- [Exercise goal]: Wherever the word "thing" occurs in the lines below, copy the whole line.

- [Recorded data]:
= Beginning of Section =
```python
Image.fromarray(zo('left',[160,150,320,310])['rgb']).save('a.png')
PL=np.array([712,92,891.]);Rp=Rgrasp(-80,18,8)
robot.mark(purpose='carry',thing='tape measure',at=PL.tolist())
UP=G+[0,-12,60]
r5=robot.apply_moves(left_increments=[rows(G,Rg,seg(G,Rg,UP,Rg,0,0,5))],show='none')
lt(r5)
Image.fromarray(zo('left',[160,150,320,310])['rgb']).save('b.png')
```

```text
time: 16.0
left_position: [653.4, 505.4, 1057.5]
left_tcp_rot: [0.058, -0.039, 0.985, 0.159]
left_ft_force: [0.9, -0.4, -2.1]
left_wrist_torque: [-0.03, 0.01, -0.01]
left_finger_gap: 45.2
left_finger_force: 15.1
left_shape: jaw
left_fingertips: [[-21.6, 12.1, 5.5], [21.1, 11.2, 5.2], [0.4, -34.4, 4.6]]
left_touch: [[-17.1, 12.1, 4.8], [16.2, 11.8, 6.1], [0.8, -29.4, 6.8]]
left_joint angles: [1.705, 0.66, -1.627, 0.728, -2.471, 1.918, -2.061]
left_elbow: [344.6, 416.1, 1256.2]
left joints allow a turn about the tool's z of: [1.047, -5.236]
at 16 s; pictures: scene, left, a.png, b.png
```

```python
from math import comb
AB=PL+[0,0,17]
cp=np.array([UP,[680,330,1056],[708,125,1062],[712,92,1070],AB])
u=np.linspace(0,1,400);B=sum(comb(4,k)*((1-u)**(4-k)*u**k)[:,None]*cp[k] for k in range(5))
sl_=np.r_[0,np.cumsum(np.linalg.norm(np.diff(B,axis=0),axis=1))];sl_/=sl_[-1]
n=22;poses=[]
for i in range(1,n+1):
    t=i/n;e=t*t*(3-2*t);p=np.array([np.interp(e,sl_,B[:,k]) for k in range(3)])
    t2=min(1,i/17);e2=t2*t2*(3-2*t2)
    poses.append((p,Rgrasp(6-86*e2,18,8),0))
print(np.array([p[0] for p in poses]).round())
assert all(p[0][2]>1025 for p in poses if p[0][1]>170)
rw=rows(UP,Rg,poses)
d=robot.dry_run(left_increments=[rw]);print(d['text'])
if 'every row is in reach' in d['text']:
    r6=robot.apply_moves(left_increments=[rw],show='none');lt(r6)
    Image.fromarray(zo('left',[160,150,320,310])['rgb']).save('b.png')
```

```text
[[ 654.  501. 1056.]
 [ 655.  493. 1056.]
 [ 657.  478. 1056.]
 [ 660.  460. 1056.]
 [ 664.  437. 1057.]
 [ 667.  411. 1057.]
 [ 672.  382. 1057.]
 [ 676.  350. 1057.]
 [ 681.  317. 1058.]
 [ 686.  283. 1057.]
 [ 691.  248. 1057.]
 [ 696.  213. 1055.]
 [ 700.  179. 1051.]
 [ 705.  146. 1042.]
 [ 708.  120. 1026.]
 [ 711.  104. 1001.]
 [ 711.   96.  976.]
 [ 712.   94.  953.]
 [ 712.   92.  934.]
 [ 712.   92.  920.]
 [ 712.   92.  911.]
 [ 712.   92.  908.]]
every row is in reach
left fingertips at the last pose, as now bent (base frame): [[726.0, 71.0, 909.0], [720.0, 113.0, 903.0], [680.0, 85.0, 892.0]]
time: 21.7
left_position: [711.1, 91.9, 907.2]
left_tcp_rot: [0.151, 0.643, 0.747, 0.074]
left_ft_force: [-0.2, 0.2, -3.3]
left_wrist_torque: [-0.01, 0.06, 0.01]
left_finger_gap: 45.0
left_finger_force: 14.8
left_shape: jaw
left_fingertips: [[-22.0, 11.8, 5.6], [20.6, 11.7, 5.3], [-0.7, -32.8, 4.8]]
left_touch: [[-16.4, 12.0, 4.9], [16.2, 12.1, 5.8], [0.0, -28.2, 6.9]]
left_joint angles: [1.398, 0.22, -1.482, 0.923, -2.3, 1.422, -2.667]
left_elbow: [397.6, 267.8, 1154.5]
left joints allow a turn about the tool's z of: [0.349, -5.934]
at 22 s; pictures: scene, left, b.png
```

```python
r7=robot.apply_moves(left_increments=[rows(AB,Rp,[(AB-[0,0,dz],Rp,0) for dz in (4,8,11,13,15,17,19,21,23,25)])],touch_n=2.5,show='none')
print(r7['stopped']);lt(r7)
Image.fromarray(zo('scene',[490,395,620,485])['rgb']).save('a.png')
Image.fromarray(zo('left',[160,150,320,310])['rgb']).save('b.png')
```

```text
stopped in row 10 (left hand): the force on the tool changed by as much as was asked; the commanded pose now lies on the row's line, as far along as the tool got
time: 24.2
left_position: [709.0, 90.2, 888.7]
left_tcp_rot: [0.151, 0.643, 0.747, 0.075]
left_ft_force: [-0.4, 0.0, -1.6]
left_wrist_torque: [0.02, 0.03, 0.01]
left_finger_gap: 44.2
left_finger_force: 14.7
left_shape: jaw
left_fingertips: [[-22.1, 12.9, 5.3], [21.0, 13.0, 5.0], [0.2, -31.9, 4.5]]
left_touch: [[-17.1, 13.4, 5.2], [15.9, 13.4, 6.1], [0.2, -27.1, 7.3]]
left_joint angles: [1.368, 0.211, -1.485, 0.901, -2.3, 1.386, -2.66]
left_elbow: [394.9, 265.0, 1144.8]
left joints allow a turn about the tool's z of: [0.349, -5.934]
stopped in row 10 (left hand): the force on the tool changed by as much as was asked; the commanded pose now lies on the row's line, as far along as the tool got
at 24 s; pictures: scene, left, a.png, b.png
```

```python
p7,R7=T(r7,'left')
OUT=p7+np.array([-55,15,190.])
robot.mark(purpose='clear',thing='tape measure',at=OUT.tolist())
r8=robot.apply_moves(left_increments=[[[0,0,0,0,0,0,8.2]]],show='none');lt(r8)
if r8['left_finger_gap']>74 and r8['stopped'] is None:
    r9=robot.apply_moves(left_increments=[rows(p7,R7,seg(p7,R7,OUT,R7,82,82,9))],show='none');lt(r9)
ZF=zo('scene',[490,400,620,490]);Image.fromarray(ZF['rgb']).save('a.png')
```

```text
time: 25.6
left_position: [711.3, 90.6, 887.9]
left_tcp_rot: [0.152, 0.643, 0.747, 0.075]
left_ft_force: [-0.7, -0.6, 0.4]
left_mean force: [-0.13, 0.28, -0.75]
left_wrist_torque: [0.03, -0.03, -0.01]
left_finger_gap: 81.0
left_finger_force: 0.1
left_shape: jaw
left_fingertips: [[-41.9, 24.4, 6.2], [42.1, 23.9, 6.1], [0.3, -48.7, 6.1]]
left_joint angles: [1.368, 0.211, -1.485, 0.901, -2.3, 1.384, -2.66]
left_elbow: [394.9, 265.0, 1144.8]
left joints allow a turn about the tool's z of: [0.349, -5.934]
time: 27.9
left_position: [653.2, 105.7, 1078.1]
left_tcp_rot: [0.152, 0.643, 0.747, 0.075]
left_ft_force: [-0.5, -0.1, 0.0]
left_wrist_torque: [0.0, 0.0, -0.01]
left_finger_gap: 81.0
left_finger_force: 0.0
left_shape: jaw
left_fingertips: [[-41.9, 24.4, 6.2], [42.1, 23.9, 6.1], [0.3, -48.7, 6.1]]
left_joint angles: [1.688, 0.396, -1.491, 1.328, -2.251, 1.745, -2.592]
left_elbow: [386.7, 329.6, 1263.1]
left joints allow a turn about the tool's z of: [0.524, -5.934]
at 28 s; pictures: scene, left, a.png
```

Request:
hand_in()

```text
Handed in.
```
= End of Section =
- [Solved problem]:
robot.mark(purpose='carry',thing='tape measure',at=PL.tolist())
robot.mark(purpose='clear',thing='tape measure',at=OUT.tolist())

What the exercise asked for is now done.